Catallena wished at that moment that no-one else had to ever experience being the food of Mrs Norris. More importantly, she didn’t want her horrible Death to come to her, only to send her back on her way to Life with a few punctures from cat teeth to mark where she had once been killed.
Sometimes, the prey can outrun its hunter. Sometimes, by sheer luck, salvation might come in the form of a foot wearing a worn grey sneaker.
Catallena ran into a sneaker clad leg which nearly stomped her to the ground from surprise. “Whoa!” Harry exclaimed and jumped back.
“What–” Ron’s voice was paired with shoes that were an odd blueish brown colour. “It’s– Is that…? Catallena!”
Again, Catallena found herself high above the ground. Only this time the hands were much smaller and gentler. Harry wouldn’t even imagine dropping her.
“Shoo, ugly cat! Leave her alone. Go bully someone your own size!” Ron chased Mrs Norris away. The hallway got warm again.
“Are you alright? What happened to you?” Harry asked. On the verge of another onslaught of tears, Catallena stared into his incredibly green eyes. In them she saw her own frazzled reflection gasping for air. Her heart was still hammering furiously against her insides. “How are you so small?” Harry tried, cradling Catallena awkwardly as if she were a bird. The back of her throat burned uncomfortably and she opened and closed her mouth some, but no noise came.
‘ Cat’s got your tongue?’ Tessa’s voice taunted in her head.
“Obviously it's magic,” Ron answered for the girl. He, too, came close and examined her. He took a string of tinsel out of her hair and continued: “You’re lucky Mrs Norris didn’t get you.”
“We should try to find someone who can turn you back into yourself," Harry said, immediately thinking of Professor McGonagall.
“Yeah,” Ron nodded. “Preferably before anything like that happens again. You’re perfectly the size of an owl’s breakfast!” This got Catallena crying again, which startled Harry and Ron to get a move on.

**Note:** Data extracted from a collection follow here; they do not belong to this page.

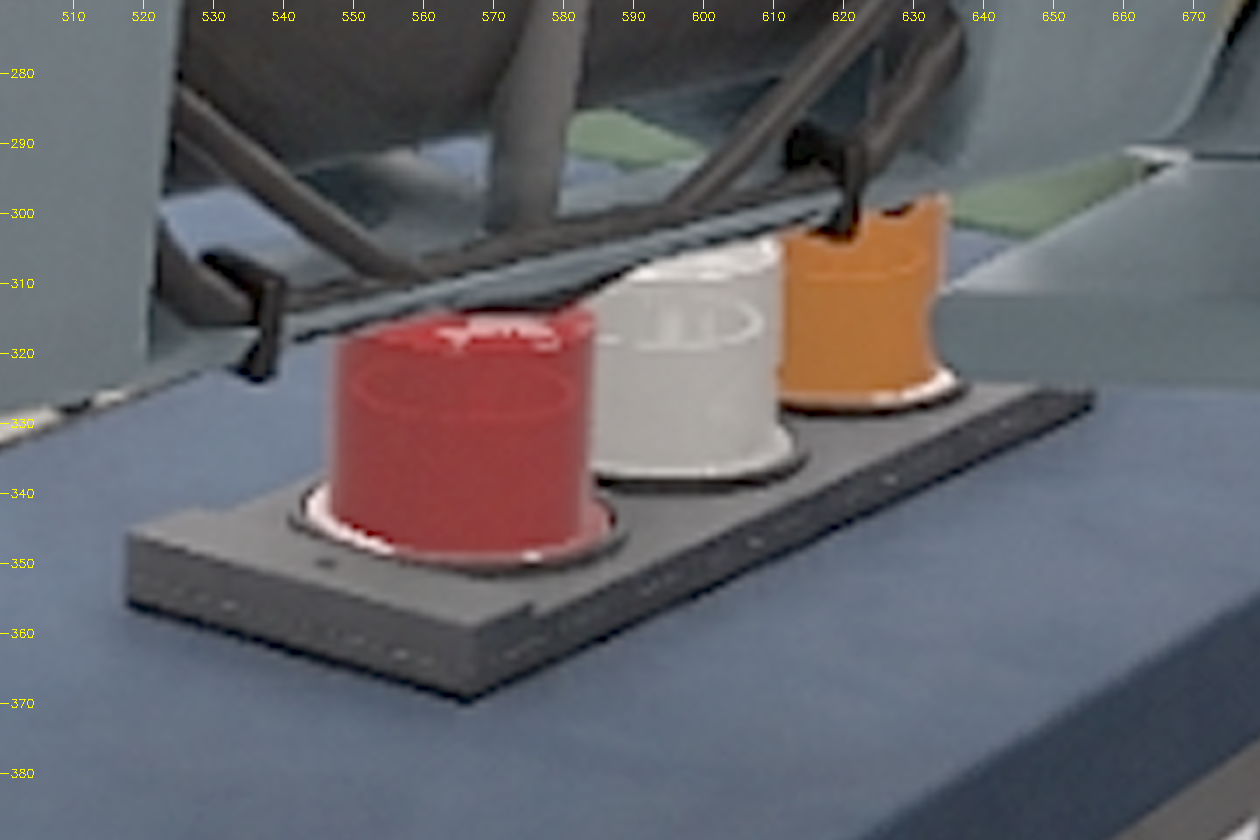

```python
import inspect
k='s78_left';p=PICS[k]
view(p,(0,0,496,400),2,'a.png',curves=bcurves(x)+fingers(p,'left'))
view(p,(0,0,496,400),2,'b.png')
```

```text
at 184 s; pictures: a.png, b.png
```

They ran toward Professor McGonagall’s office, figuring that the transfiguration teacher was their best bet. Many of the professors had gone home for the holidays, but they knew for certain that she was spending her time at the castle, having seen her during meals. She had eaten breakfast at the Great Hall only recently, so she couldn’t have gotten far.
Ron ran faster than Harry, who was trying to be quick without shaking Catallena too much with each step. She hung desperately onto his left thumb. It was oddly calloused for an eleven year old.
“No running in the corridors,” Snape’s demanding voice cut them short and Ron almost ran head first into his dark robes. Harry came to a halt too, dreading this interaction as he did every other interaction he had with Professor Snape. The man seemed to loathe him so.
“What could possibly have you this frantic so early in the morning? Care to explain, Mr Potter?”
“Oh, well…” Ron began but couldn’t think of an explanation fast enough for Snape’s liking. “Cat’s got your tongue?” Professor Snape asked and Catallena squeezed Harry’s thumb tighter. The squeeze made Harry decide to quickly hide Catallena behind his back. It was a last minute decision. He knew Snape would find a way to blame him for whatever happened to Catallena.
However, Professor Snape caught the sudden move and became almost pleased to see Harry squirm under his unwavering stare. ”Stolen something, have we?” he asked and stalked closer to the boy, pushing Ron out of his way.
“No!” Harry denied it slightly louder than he had meant to. “We were just–”
“We were just late! For uhh…” Ron tried but failed to be very helpful. He couldn’t think of anything they could possibly be late for during Christmas day.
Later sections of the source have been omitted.